La La Land took a more nuanced study of this as the failed romance became center stage for a nostalgic musical starring Ryan Gosling’s Sebastian and Emma Stone’s Mia. The pair are both driven by creative desires—Sebastian wishes to create an elite jazz club that harkens back to what he perceives to be the genre’s golden age and Mia wishes to become a movie star like those from yesteryear she’s idolized since childhood—and that mutual longing pulls them both together and then apart. Ultimately, the film embraces the artifice of storytelling by reviving one of cinema’s oldest and most revered fantasies, the musical, but marries it to the bittersweetness of reality.

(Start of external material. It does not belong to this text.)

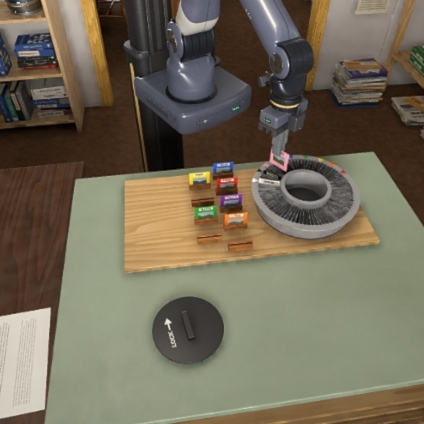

The ending of La La Land is about the comfort and necessity of our fantasies, be they in movies or our own personal lives, as encompassed by a lush dream sequence shared by a briefly reunited Mia and Sebastian. It is of the life they could’ve had, yet reluctantly gave up for their more complicated, messier realities. They achieved their dreams and lost each other in the process, still the emotion of what they left behind lingers.
First Man cements this thematic anguish and zeal, which connects all the films. More acutely and profoundly, Neil Armstrong reaches for his own achievement, one of a grounded reality that’s as solid as the rockets from which he’ll literally rise above the clouds. Whereas Mia and Sebastian dance among a bejeweled sky, Armstrong soars through it without a sense of metaphor or fantasy. Still, that intangible pain of what hides in his mind remains. It is of a grief that compels him as relentlessly as his desire, and a sense of loss that he cannot get his arms around as well as Mia and Sebastian do each other in a waltz. There is no artifice in him letting go of Karen’s bracelet on the moon, only the sense of a man accepting a paid price for a dream achieved, and whose receipt is confided in the solitary company of one. But at last, when he gets home, he is able to connect with a wife he has long kept at arm’s length, even if the technical details of his achievement (like a decompression chamber’s glass) still stands between them.
It’s a sagacious sendoff that’s greater than any phony complaints of jingoistic slight. It also plants a flag in the cinematic landscape, marking Chazelle as one of the greats of his generation.